Trump's NATO complaint sits inside a wider transaction: F-35s for Turkey, silence on Iran

On 24 June 2026 the US president publicly rebuked the alliance for not joining the opening hours of the Iran operation — and, in the same news cycle, signalled an F-35 windfall for Ankara. The pattern is harder to read than the rhetoric.

@france24_en · Telegram

On the evening of 24 June 2026, in back-to-back appearances at the White House, US President Donald Trump offered two sentences that, read in isolation, look like complaints — and, read together, look like a transaction. The first, captured by the Telegram channel wfwitness at 21:49 UTC: he said he "didn't even bother" calling NATO Secretary General Mark Rutte during the opening hours of operations against Iran. The second, captured by BellumActaNews at 21:25 UTC and corroborated by osintlive at 21:01 UTC: asked whether he was bringing Turkey an F-35 "gift bag," Trump answered, "Yeah. I think so. He's a member of NATO."
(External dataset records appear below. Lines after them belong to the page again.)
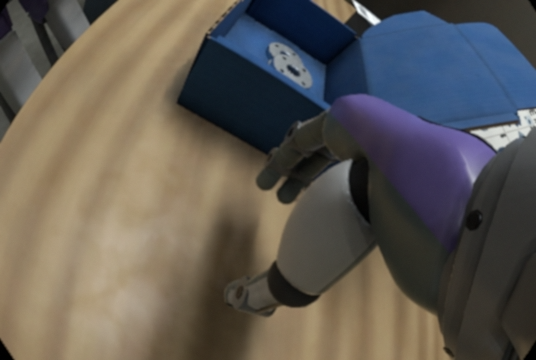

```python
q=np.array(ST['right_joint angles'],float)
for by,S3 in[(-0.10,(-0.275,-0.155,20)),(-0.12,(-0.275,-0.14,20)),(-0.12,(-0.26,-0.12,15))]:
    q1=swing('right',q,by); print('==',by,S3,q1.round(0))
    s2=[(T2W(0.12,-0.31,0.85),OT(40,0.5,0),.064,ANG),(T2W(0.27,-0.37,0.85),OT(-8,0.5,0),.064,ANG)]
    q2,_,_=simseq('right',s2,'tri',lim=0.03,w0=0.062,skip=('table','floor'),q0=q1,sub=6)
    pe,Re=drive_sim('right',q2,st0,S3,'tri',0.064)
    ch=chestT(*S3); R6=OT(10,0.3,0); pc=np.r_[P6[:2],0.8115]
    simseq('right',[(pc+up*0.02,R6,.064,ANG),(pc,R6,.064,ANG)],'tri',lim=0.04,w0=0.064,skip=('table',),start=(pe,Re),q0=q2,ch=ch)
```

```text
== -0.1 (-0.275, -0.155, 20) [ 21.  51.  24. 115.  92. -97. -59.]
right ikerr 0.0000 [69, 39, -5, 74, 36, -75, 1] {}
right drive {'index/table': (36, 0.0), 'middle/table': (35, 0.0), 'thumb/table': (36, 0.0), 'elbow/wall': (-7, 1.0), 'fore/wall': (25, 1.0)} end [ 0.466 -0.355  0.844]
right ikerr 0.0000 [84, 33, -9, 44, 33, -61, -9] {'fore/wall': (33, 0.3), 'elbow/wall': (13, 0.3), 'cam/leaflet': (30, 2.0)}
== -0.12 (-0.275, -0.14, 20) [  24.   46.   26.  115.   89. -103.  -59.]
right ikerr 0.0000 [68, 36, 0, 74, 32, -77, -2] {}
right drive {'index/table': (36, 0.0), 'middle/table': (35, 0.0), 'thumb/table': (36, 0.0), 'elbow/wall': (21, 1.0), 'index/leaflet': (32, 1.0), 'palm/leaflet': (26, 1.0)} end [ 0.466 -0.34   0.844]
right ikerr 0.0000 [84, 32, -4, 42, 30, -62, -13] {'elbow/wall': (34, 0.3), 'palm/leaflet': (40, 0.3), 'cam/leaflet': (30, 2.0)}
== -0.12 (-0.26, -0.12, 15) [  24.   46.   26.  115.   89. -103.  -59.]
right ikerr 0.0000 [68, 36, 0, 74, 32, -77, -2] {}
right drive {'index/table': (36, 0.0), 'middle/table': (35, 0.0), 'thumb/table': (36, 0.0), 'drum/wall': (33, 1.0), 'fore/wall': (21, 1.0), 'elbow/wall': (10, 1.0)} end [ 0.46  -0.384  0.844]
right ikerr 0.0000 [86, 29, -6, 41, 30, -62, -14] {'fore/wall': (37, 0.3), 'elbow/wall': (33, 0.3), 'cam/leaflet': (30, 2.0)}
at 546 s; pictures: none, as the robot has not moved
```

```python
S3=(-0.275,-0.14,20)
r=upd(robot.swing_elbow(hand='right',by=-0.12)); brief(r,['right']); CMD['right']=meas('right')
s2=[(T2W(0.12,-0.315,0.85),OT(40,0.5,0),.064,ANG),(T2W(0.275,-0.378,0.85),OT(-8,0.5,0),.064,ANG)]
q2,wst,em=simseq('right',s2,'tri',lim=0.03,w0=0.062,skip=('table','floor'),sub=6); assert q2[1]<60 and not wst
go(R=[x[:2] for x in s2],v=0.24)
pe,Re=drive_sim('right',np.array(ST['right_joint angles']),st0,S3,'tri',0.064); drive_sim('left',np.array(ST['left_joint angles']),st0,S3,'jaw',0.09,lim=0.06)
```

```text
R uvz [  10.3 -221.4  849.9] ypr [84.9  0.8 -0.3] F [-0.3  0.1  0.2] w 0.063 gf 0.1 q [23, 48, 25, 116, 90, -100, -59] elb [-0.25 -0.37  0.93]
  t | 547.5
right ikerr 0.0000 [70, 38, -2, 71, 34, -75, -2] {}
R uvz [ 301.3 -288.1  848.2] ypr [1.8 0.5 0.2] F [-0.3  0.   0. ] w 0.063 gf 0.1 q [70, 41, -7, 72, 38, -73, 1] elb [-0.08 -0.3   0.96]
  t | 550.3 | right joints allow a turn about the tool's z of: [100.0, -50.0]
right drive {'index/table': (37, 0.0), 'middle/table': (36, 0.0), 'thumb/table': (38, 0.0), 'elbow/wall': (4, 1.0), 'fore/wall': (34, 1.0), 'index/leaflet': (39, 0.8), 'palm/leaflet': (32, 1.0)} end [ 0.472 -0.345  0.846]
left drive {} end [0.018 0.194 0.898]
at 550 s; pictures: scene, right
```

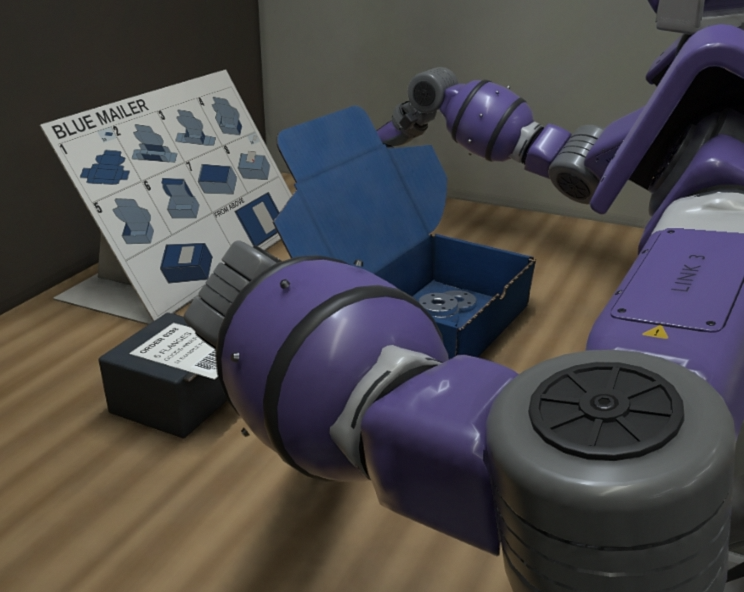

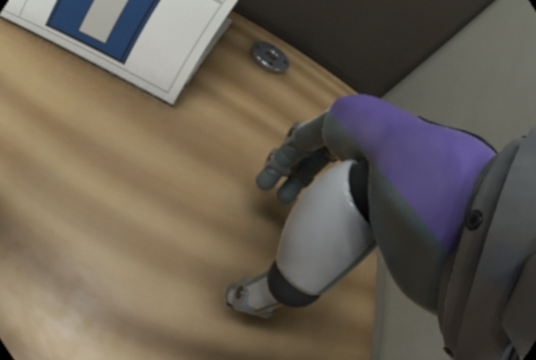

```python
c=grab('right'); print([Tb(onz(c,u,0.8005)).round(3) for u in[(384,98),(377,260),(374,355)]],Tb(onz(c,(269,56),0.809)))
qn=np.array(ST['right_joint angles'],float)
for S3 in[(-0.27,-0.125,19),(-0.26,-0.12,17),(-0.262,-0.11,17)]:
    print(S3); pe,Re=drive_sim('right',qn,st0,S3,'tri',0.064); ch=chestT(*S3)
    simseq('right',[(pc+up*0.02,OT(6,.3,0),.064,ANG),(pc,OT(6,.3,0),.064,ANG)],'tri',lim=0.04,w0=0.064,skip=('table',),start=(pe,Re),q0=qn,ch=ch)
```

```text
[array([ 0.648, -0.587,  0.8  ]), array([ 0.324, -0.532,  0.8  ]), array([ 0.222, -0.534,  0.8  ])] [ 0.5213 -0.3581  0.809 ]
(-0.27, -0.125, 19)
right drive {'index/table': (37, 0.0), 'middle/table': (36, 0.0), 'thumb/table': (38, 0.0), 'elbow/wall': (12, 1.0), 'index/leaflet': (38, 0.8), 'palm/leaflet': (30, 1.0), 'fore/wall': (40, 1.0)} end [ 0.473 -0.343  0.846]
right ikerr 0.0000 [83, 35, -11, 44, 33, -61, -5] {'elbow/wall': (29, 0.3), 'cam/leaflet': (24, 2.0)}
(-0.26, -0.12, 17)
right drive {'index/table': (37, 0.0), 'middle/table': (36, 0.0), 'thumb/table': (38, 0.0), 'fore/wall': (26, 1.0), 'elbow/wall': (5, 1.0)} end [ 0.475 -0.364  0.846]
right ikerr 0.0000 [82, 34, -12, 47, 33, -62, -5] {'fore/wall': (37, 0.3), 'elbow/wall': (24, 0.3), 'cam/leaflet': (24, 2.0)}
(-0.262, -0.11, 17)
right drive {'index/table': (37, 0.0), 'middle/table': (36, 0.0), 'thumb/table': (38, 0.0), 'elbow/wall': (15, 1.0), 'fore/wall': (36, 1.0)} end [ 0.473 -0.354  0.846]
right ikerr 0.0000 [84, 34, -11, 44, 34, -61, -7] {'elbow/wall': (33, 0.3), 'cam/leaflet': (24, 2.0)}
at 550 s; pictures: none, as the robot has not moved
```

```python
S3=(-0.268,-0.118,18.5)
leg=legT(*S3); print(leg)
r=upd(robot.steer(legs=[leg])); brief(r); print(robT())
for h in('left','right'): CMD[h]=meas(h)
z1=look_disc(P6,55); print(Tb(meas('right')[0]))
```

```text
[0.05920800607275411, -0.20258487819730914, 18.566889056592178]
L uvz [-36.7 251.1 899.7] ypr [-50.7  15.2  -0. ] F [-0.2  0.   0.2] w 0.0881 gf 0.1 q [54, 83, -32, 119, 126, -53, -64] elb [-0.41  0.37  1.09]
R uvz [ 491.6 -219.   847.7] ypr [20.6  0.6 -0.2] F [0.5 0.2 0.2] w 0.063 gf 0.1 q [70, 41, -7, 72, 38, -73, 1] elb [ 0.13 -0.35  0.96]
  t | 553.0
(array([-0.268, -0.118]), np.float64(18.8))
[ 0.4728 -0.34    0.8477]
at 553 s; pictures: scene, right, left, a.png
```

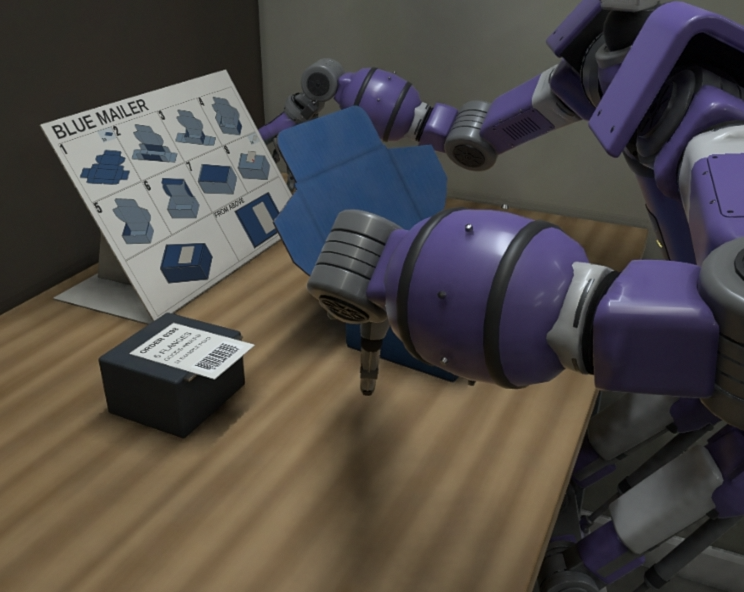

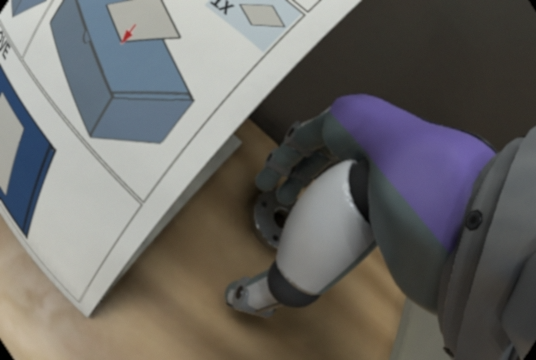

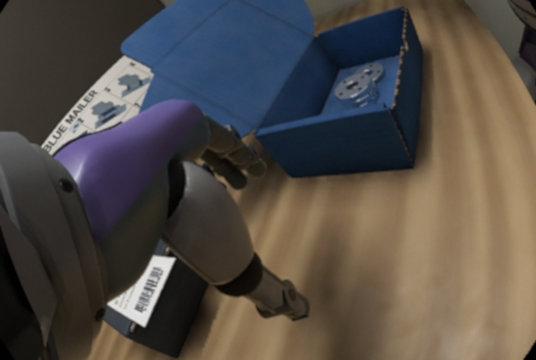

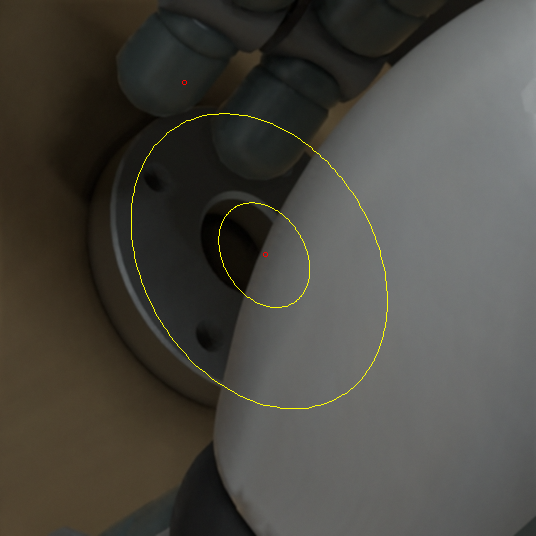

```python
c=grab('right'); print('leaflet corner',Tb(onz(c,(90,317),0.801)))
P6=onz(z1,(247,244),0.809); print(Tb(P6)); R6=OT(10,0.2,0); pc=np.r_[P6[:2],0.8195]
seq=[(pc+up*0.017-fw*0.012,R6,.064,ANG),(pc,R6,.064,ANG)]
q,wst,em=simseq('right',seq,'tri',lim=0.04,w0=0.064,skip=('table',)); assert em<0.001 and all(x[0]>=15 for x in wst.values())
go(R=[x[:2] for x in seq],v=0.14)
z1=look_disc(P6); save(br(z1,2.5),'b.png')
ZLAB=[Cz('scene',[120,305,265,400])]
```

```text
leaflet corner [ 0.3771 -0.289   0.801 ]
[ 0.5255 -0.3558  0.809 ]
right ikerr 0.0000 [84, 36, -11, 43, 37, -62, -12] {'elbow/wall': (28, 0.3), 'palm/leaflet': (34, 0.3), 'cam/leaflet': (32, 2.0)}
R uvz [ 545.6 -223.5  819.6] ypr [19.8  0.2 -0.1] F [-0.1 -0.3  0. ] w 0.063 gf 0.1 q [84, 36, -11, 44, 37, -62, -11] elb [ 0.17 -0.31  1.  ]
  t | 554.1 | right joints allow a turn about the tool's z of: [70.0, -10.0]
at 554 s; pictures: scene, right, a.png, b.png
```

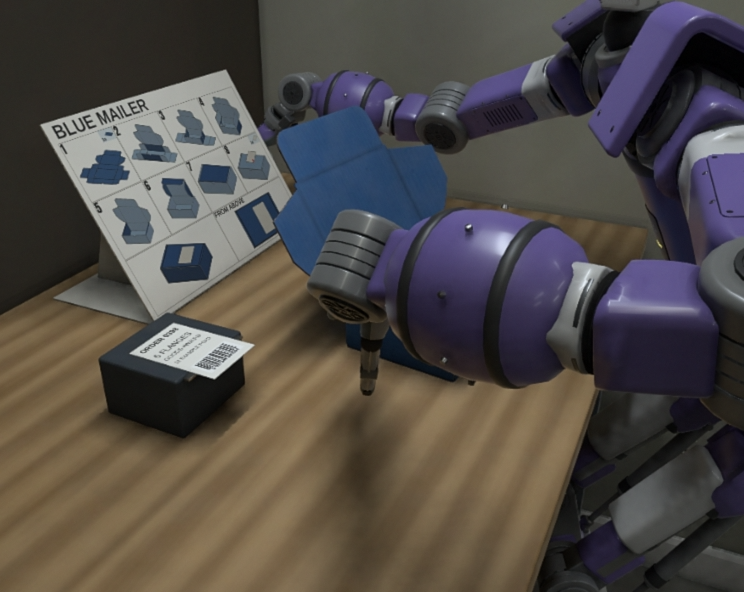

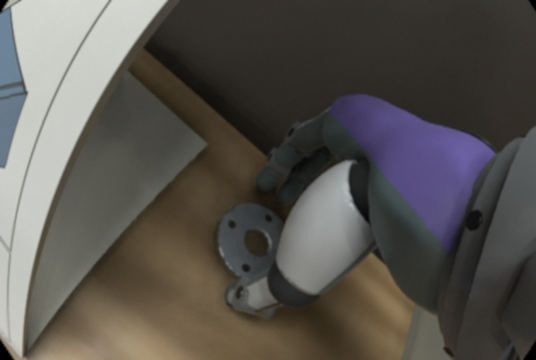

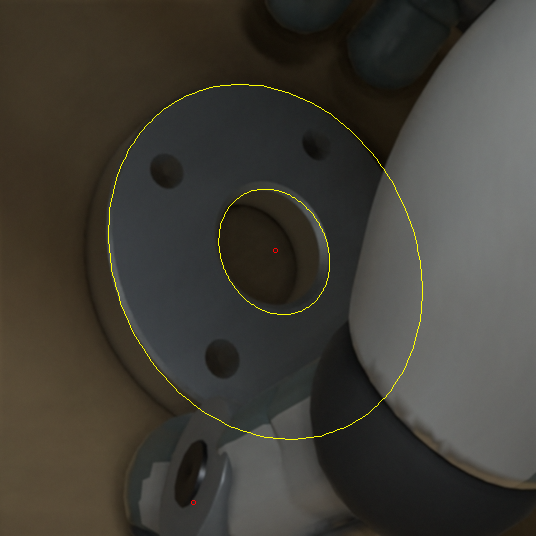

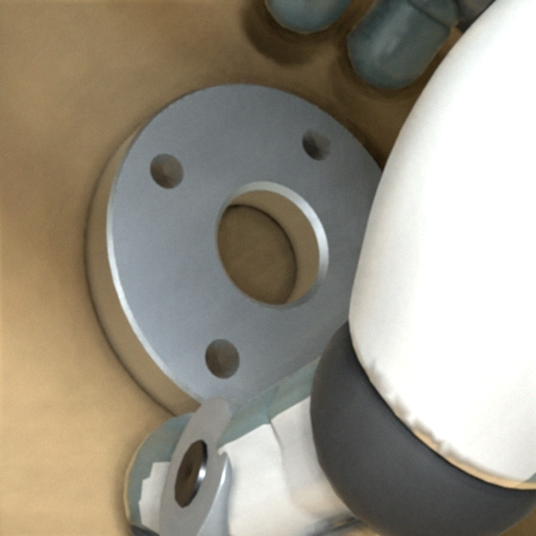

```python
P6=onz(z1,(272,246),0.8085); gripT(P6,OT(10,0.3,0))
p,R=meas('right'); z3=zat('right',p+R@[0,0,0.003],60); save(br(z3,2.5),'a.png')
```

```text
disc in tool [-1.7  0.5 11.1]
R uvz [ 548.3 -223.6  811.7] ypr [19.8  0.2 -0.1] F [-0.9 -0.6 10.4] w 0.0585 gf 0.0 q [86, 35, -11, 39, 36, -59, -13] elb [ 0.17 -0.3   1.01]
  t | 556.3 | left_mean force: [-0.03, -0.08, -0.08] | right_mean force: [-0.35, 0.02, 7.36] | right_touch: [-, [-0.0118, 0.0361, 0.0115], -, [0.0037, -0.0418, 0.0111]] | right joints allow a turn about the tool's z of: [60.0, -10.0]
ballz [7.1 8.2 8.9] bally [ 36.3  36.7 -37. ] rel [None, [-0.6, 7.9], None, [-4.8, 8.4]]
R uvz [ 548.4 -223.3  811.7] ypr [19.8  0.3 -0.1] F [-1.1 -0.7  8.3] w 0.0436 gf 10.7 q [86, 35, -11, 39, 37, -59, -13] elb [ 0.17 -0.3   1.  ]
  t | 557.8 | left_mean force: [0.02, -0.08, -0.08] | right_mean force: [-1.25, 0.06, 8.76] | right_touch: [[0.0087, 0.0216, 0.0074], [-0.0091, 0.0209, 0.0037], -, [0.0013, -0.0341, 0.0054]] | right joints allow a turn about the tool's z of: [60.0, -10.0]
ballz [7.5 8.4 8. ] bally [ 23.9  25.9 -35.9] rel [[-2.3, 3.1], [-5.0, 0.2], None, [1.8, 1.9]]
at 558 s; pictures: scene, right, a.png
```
The reason the two belong in the same article is that they were said on the same day, to the same press pool, and about the same alliance. The first reads as grievance. The second reads as a price. Taken together, they sketch a theory of NATO that is not sentimental, not multilateralist, and not rhetorical — it is contractual. Members are useful when they show up, costly when they do not, and payable in fifth-generation aircraft when the politics demand it.

The complaint, in Trump's own words

The grievance is concrete. Reporting the meeting with NATO's Rutte, Iran's Tasnim news agency quoted Trump at 21:10 UTC: "I would have liked our allies to help, but they didn't. It was good that the allies showed their willingness to help, even if we didn't need [them]." An Iranian-state outlet is, on this beat, an imperfect venue — but it is reproducing what the US president said at a podium, on camera, in front of allied leadership. The substance is uncontested.

What Trump is describing is the political cost of the operation against Iran running, in its opening hours, as a US-only show. European NATO members offered public statements of willingness, then little operational involvement. The result is a US president publicly telling the alliance's secretary general that he did not bother to pick up the phone.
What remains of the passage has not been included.